LLCs and USDA Farm Program Payment Limits
For many years, a farm operating as an LLC was subject to a single program payment limitation (cap) across most USDA programs. In contrast, each partner in a general partnership received their own cap. This created a significant disincentive to create a multi-member LLC for farms with program payments approaching the single payment limitation. Due to a recent law change, a multi-member LLC taxed as a partnership will be treated no differently than a general partnership for USDA program payment limitations.
Other Entity Types
Other business entities (such as C corporations, S corporations, and limited partnerships) have certain advantages but are typically more complex and less common for beginning farms. These entities involve stricter formalities and have different income tax consequences.
Conclusion
You are not required to form an LLC to start a farm business. And, if you start operating as a sole proprietorship or partnership, you can convert to an LLC later.
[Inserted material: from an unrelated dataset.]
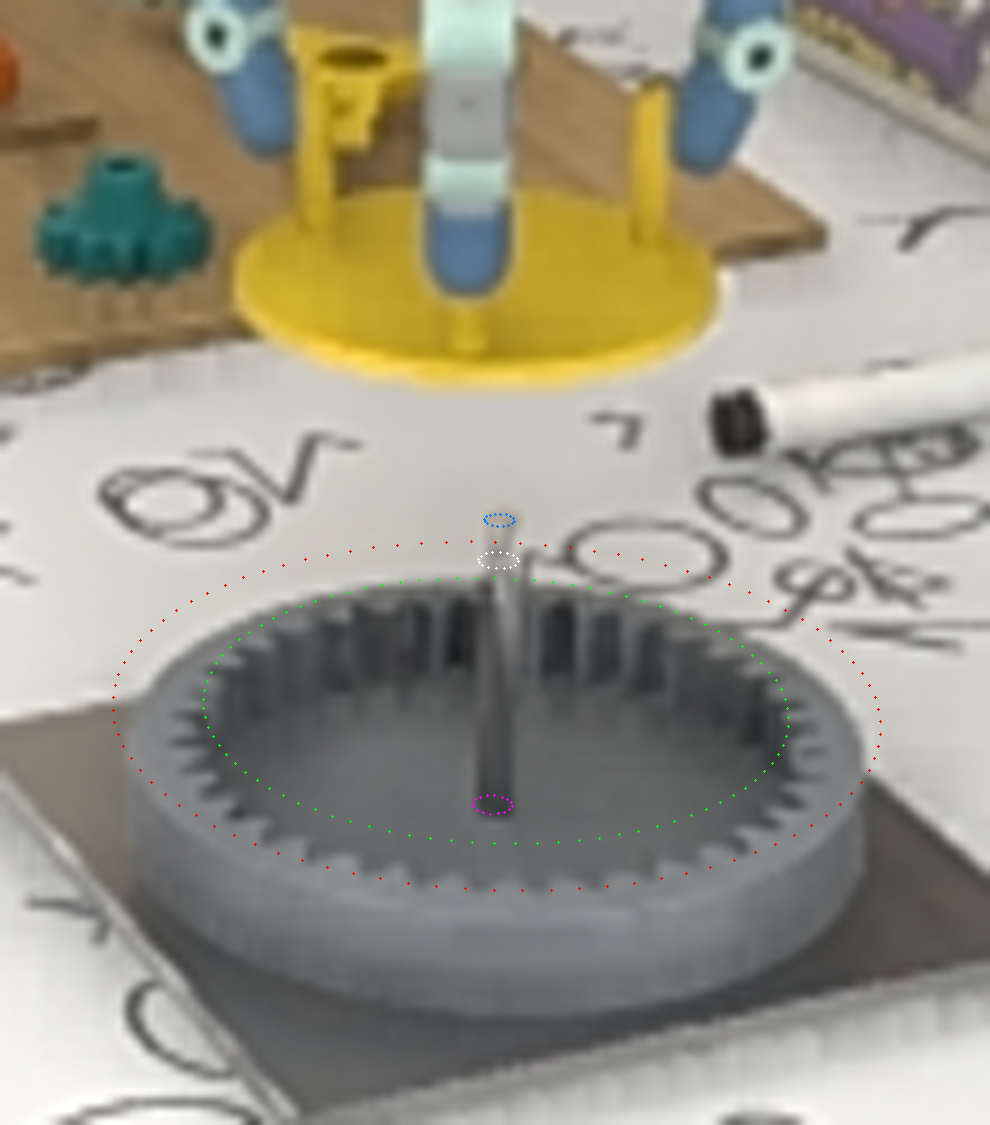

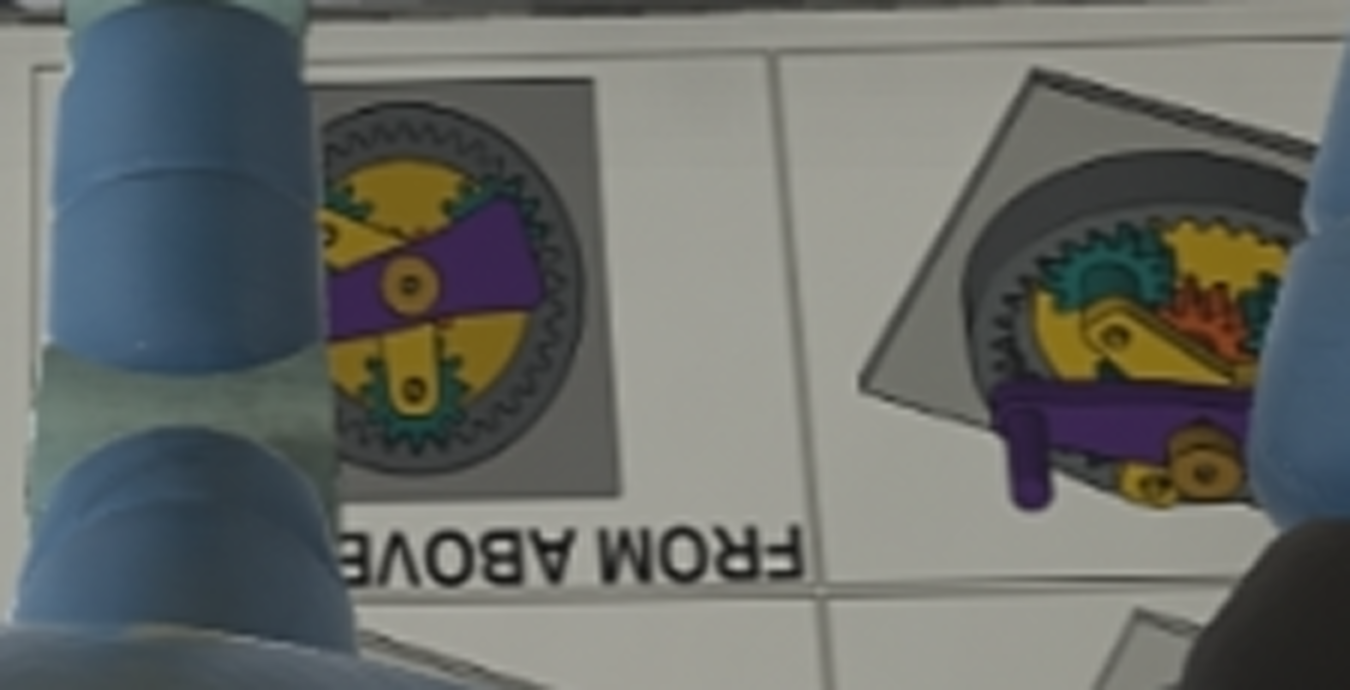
You should evaluate whether forming an LLC or other entity would be a good choice for you. If you plan to engage in higher-risk activities, such as agritourism, u-picks, on-farm events, over-the-road deliveries, or even hiring employees, limiting personal liability becomes more important. If you plan to farm with others, forming an LLC can provide structure and help protect each person’s personal assets. If you are planning to bring other people (family or nonfamily) into the business in the future, an LLC can provide a solid framework to do that.
If you are considering forming an LLC or other business entity, it is important to discuss your individual situation with an attorney or tax professional familiar with agriculture.